Friday, March 17, 2017

Thursday, March 16, 2017

Sunday, March 12, 2017

Terry Gilliam caricature


So pleased to hear Terry Gilliam's having another crack at Don Quixote. The last time he tried, it was an absolute disaster (not his fault, it was God and a bunch of other people, but mainly God) and the only good thing to come from it was Lost in La Mancha which was absolutely brilliant if you're the sort of person that likes watching train wrecks in slow motion (don't we all). The best disaster film of all time.

Hope it goes much better for him this time and can't wait to see the results.

Friday, March 3, 2017

Ralph Steadman and Hunter S Thompson caricatures

Ralph Steadman is my favourite illustrator. 

Discovering him many years ago was a game changer. And I was introduced in the best possible way, by reading Fear and Loathing in Las Vegas. My mind was blown on two fronts, illustration and the written word. Two phrases from the book "Did you see what God just did to us?" and "bad craziness" (from one of Ralph's drawings) pretty much summed it up for me. Well bad craziness sounds like a dis and I don't meant it that way, it's just a good phrase that stuck.

Ralph is massively prolific and in no time I had a bunch of his books and wld spend hours being stunned and silenced by his incredible work.
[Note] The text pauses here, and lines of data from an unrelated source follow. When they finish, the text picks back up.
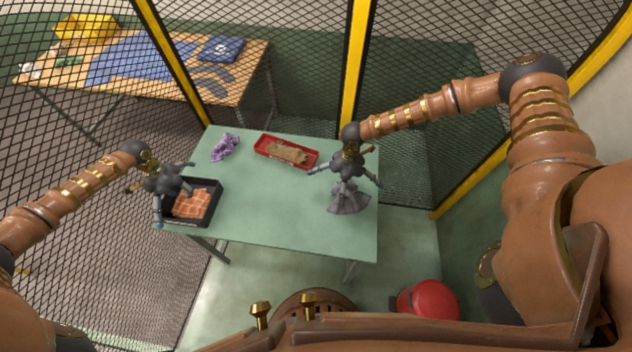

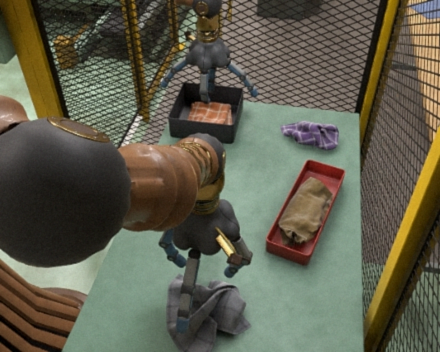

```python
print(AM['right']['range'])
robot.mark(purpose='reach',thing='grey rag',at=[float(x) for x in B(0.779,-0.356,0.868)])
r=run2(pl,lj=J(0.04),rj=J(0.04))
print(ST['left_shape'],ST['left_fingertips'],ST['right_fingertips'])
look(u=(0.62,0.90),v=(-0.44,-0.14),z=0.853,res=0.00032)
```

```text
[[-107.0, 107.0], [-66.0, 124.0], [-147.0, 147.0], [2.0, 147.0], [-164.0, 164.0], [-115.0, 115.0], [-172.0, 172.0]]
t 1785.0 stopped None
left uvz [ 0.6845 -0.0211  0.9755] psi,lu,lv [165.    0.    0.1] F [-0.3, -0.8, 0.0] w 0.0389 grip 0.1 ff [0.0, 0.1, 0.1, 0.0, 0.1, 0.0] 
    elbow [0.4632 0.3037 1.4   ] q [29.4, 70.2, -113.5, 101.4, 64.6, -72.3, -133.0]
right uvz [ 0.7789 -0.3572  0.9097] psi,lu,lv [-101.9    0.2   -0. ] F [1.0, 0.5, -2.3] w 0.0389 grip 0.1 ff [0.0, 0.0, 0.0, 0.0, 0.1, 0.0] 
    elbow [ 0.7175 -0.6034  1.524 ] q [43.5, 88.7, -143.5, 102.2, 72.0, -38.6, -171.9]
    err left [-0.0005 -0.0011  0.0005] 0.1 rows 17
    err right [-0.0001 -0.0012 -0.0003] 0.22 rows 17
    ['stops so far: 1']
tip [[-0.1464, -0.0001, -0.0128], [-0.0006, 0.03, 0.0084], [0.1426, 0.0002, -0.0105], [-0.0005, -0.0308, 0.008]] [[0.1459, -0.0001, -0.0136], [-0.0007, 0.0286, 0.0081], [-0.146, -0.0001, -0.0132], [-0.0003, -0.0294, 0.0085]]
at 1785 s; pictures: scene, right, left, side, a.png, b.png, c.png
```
The looseness, the chaos and madness, colourful, organic, seemingly out of control except wonderfully, incredibly tied together with masterful strokesmanship. He clearly buys the Miles Davis line of "there are no mistakes", spilling, splashing, splattering ink and paint all over the place knowing the illustration god's wldn't let him down.

Then there's Hunter S. He's one of those writers where every now and then you have to put the book down, so what you've just read can settle in your brain. 

When I left my last job I was given a Ralph Steadman print of Hunter S Thompson. It was the best leaving present I cld ever get - two heros in one!

Ralph's book The Joke's Over, covering their friendship (?) and working relationship is a must for fans of either or both of their work.